What about Investing?
We’ll get back to discussing how much you need to have saved in a moment, but let’s talk for a moment about investing. Most people tend to think that investing means putting thousands or tens of thousands of dollars into a single stock. However, smart investors know that you can invest as little as $25 per month. Yes, just twenty five bucks a month. Or, to put that another way, you skip eating out for lunch once or twice a month and brown bag it instead and you’ve got the money. Is it going to make you rich? Eventually, maybe (if you’re a 25 year old and invest just $25 per month until you retire, you would have a nest egg totaling more than $100,000 when all was said and done).
How It Works
These kinds of investment plans (which truth to tell are getting harder to find – about the only one we could find which still lets you do $25 per month and start with just $25 is GoalMine) work through dollar cost averaging.
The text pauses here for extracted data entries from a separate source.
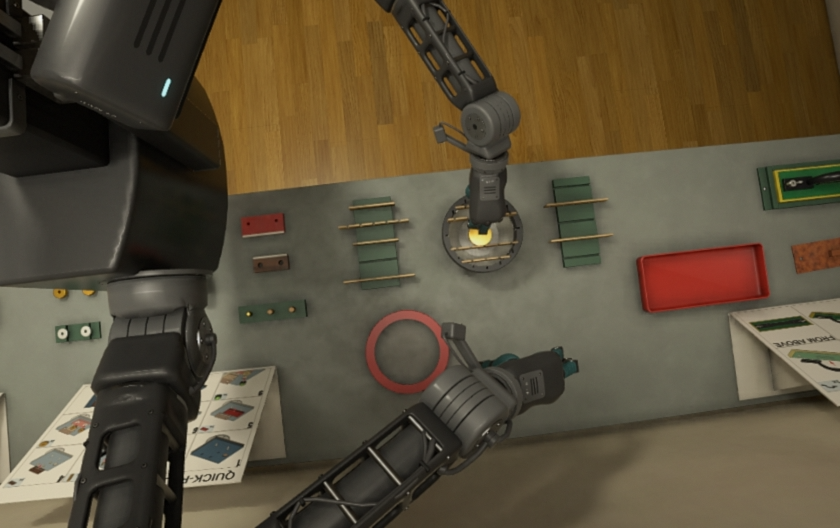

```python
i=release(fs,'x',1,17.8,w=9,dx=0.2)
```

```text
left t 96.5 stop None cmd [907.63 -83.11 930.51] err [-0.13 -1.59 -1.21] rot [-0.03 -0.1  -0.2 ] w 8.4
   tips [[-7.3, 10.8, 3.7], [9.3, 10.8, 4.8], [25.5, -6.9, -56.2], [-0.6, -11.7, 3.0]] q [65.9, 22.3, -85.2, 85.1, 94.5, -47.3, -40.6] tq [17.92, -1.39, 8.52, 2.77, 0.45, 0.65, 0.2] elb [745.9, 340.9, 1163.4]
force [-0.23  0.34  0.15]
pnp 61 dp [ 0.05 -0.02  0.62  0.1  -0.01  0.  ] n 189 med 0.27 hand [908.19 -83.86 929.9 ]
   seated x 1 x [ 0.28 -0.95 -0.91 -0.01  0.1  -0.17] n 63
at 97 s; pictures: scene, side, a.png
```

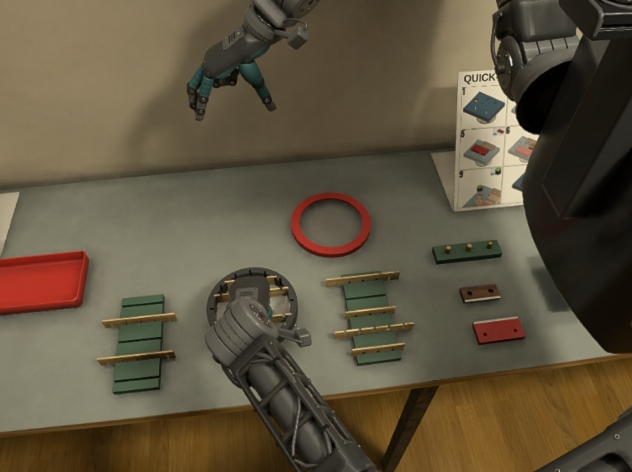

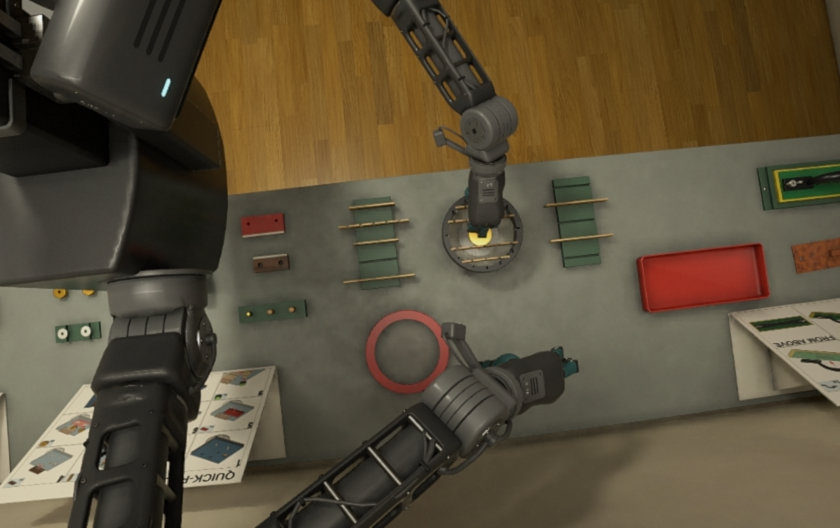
The idea is that you invest a little each month, regardless of whether the stock is up or down. Then, when all is said and done, you’ll find that your money ultimately grows because the steady investing smoothes out temporary dips in the market.
But How Much Do I Need Saved?
We promised you some rules of thumb at the beginning of this article and so here they are: If you have your emergency fund already put together, then the odds are good that you’re ready to start investing. Remember, you don’t need to put aside thousands of dollars to invest. You can do so with as little as $25. On the other hand, if you work in an industry where you think there’s a real chance of a layoff, then it may be best to try to save up some money for lean times before you invest (since investing needs to be a long term effort rather than one where you need to pull your money out quickly).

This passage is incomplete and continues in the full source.